Le persecuzioni contro i cristiani, il gruppo religioso che ne soffre maggiormente nel mondo, non smettono di aumentare. Sono quasi trecento milioni quelli che vivono in Paesi dove professare la propria fede in Cristo è pericoloso. Dopo i duri attacchi militari al fondamentalismo islamista in Medio Oriente, la violenza degli estremisti jihadisti si è spostata in Africa e in Asia meridionale ed orientale.

È quanto emerge dal nuovo studio della fondazione pontificia Aiuto alla Chiesa che Soffre Perseguitati più che mai. Focus sulla persecuzione anticristiana tra il 2017 e il 2019, che ha analizzato le situazioni dei venti Stati che destano maggiore preoccupazione per le minoranze cristiane. A Siria, Iraq, Arabia Saudita, Iran, Pakistan, India, Myanmar, Cina, Corea del Nord, Filippine e Indonesia in Asia ed Egitto, Eritrea, Sudan, Niger, Nigeria e Repubblica Centrafricana in Africa, si sono aggiunti, nel periodo in esame, Sri Lanka, Camerun e Burkina Faso.

Il motivo principale di questo spostamento delle persecuzioni è dovuto alla sconfitta dello Stato Islamico nel nord dell’Iraq e in gran parte della Siria. Il terrorismo è, così, semplicemente migrato in altre aree del mondo: il solo uso della violenza non risolve i problemi. Così, gli attacchi anticristiani più eclatanti dalla metà del 2017 si sono verificati in Asia meridionale e orientale. In Sri Lanka, nel giorno di Pasqua sono state uccise 258 persone.

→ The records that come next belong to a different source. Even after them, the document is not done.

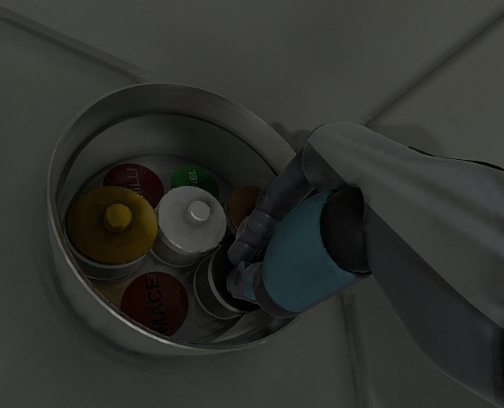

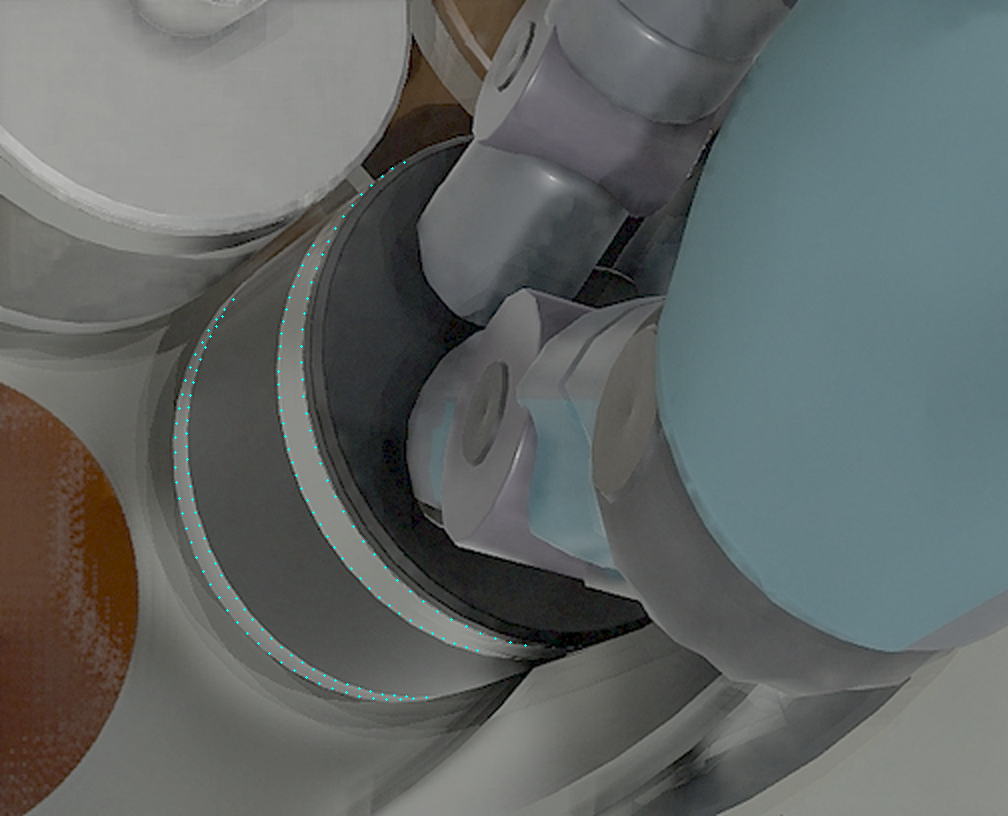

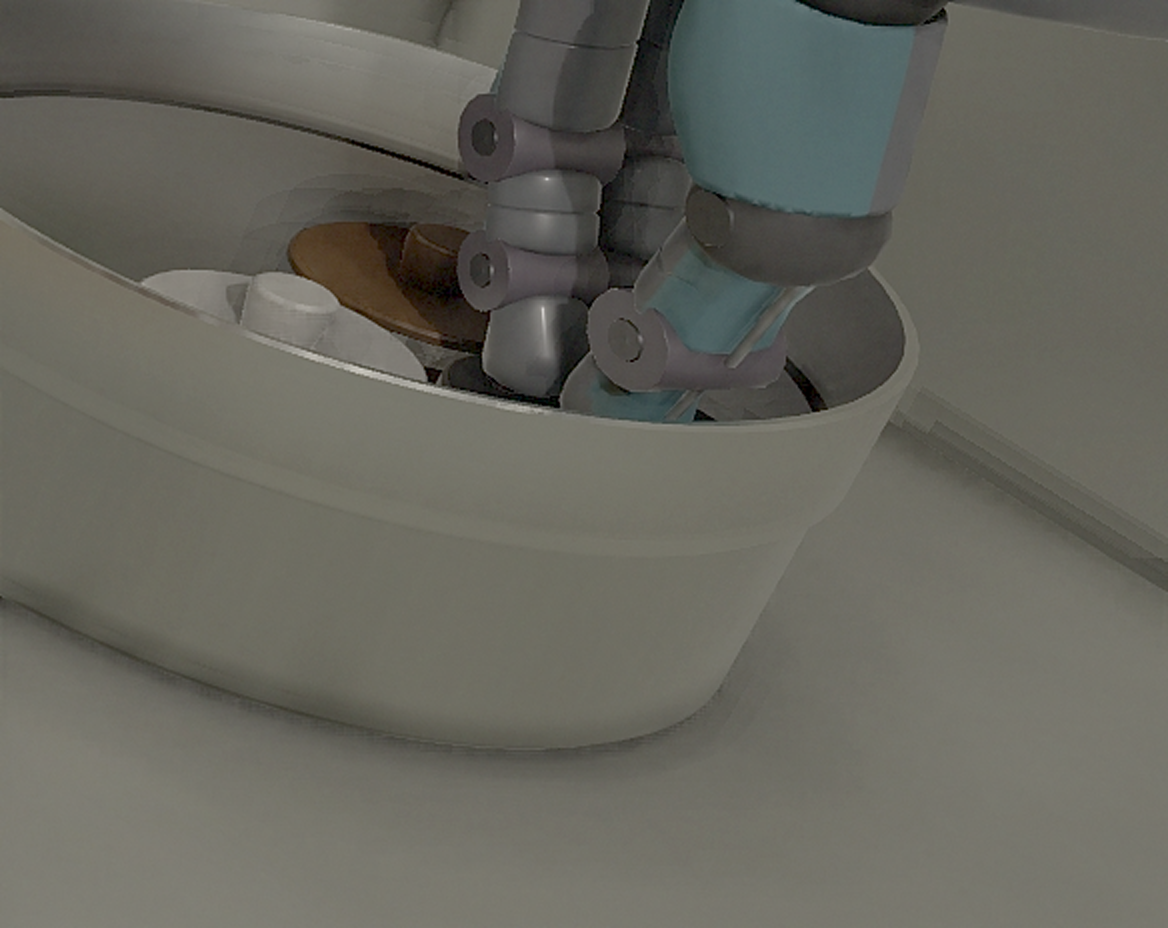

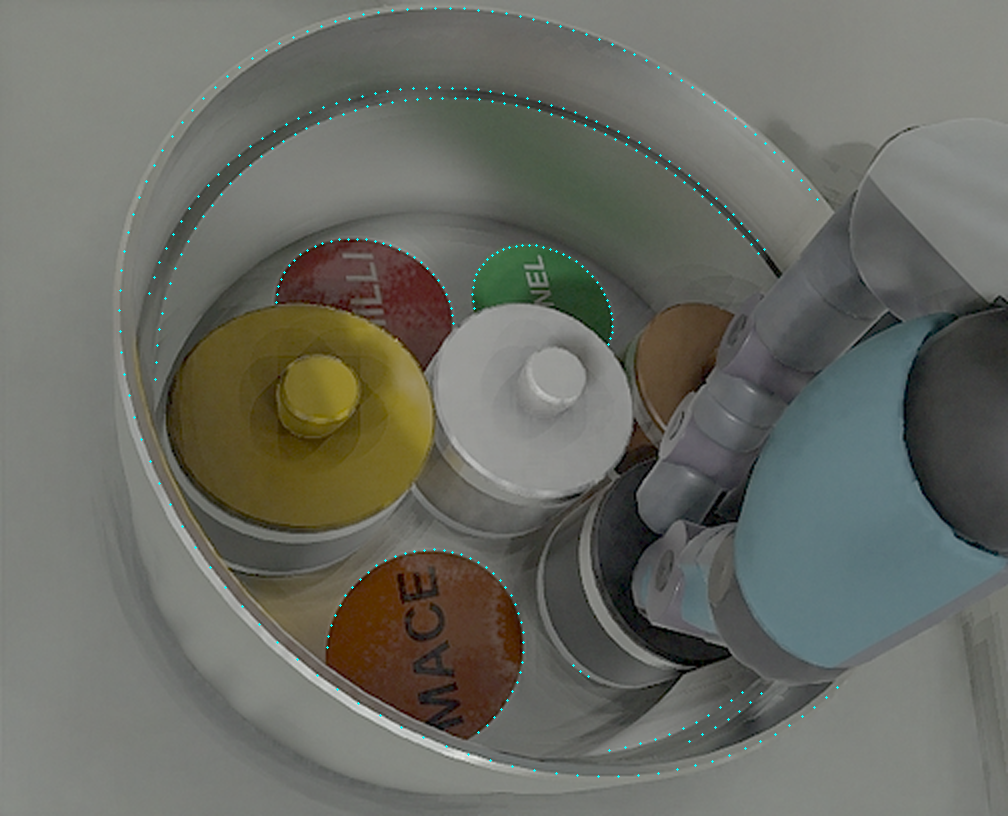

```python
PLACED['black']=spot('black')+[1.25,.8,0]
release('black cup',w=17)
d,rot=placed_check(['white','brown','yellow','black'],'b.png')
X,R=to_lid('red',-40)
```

In Africa la situazione è altamente drammatica, perché sempre più formazioni jihadiste colpiscono i cristiani in sempre più Paesi. E il prezzo lo pagano anche i sacerdoti e i religiosi: dei diciannove uccisi nel mondo nel 2019 (diciotto sacerdoti e una suora), quindici sono stati assassinati nel continente africano, di cui tre in Burkina Faso.

Purtroppo, le migliorate relazioni diplomatiche tra i capi delle nazioni occidentali e i loro omologhi di regimi come quelli della Corea del Nord o della Cina non devono far pensare a miglioramenti delle condizioni dei cristiani in queste nazioni. Ai trattati di cooperazione economica non corrisponde un allentamento della persecuzione religiosa.